Deadly Marburg bat virus spreads in Ghana

Authorities have warned of two cases of infection with the deadly bat-borne Marburg virus in the new country.

Two cases of the deadly Marburg virus have been identified in Ghana, the first time an Ebola-like illness has been detected in a West African country, health authorities announced Sunday.

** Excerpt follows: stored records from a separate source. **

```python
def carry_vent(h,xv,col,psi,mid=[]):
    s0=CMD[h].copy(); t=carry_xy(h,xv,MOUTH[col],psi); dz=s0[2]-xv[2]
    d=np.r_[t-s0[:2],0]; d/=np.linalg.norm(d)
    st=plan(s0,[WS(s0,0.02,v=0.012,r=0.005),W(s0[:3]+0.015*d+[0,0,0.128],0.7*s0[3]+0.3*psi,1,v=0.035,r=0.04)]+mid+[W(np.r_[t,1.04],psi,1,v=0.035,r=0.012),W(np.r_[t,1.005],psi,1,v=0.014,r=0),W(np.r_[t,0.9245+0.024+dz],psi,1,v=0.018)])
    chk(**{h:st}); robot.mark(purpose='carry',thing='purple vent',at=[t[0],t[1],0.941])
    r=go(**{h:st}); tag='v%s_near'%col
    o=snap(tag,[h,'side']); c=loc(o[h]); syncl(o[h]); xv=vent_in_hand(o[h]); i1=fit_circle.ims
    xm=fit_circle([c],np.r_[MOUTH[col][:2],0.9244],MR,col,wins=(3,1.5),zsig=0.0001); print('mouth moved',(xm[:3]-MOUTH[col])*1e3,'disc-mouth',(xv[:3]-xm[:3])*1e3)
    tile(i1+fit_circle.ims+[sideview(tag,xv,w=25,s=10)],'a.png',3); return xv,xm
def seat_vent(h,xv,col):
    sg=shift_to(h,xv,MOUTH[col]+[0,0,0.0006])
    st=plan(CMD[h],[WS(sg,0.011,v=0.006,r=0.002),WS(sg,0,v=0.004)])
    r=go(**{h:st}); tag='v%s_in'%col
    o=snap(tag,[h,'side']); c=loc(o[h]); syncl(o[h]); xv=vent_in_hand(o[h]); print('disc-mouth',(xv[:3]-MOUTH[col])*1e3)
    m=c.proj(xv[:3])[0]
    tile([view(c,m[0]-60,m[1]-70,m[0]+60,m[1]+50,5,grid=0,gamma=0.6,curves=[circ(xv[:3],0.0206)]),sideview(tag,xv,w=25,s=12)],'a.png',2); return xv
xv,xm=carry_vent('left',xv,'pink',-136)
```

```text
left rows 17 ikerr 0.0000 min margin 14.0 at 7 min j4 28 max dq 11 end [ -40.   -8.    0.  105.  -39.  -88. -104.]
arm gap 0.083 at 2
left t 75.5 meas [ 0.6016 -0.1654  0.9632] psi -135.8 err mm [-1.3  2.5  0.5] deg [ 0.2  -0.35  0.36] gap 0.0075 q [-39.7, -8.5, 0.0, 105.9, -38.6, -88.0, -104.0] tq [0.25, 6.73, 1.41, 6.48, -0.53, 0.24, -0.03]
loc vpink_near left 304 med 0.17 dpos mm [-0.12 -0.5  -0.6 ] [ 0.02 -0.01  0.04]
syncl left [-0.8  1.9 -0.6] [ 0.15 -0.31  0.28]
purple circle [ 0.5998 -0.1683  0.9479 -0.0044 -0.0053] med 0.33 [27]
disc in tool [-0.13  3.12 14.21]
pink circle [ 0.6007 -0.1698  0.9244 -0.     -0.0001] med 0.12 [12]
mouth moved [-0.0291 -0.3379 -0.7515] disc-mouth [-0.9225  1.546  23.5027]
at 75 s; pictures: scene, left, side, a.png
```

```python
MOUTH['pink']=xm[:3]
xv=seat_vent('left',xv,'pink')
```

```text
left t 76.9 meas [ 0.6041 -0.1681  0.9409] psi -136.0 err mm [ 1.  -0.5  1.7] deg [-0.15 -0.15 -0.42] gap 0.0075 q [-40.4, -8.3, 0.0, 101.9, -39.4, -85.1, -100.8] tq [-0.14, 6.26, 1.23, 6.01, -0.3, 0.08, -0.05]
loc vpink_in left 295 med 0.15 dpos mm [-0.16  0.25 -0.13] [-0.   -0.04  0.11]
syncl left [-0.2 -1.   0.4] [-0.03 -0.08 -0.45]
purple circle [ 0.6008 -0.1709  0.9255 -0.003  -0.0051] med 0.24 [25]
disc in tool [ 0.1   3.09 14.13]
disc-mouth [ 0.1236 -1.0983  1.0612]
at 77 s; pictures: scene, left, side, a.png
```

Earlier this month, blood samples taken from two people in the southern Ashanti region showed the presence of the Marburg virus.

The samples were sent to the Pasteur Institute in Senegal, which confirmed the diagnosis, the Ghana Health Service (GHS) said.

“This is the first time that Ghana has confirmed Marburg virus disease,” GHS head Patrick Kuma-Aboagye said in a statement.

There is no cure or vaccine for Marburg, which is nearly as deadly as Ebola. Its symptoms include high fever and internal and external bleeding.

The GHS said in a statement that a total of 98 people identified as contacts are currently in quarantine, noting that no other cases of Marburg disease have been identified in Ghana so far.

WHO said Guinea has confirmed one case of the outbreak declared in September 2021.

According to the World Health Organization, previous outbreaks and sporadic cases of Marburg fever in Africa have been reported in Angola, the Democratic Republic of the Congo, Kenya, South Africa and Uganda.

Marburg virus can be transmitted from infected animals, including bats.

“Therefore, the public is advised to avoid caves inhabited by bat colonies and to ‘thoroughly’ cook all meat products before consumption,” Ghana’s health authorities advised.

In addition, all persons who have been in contact with the sick, including medical personnel, must self-isolate.

Viral disease strikes patients suddenly, with high fever and severe headaches. Mortality rates for confirmed cases have ranged from 24 percent to 88 percent in previous outbreaks, according to the WHO, depending on the virus strain and case management.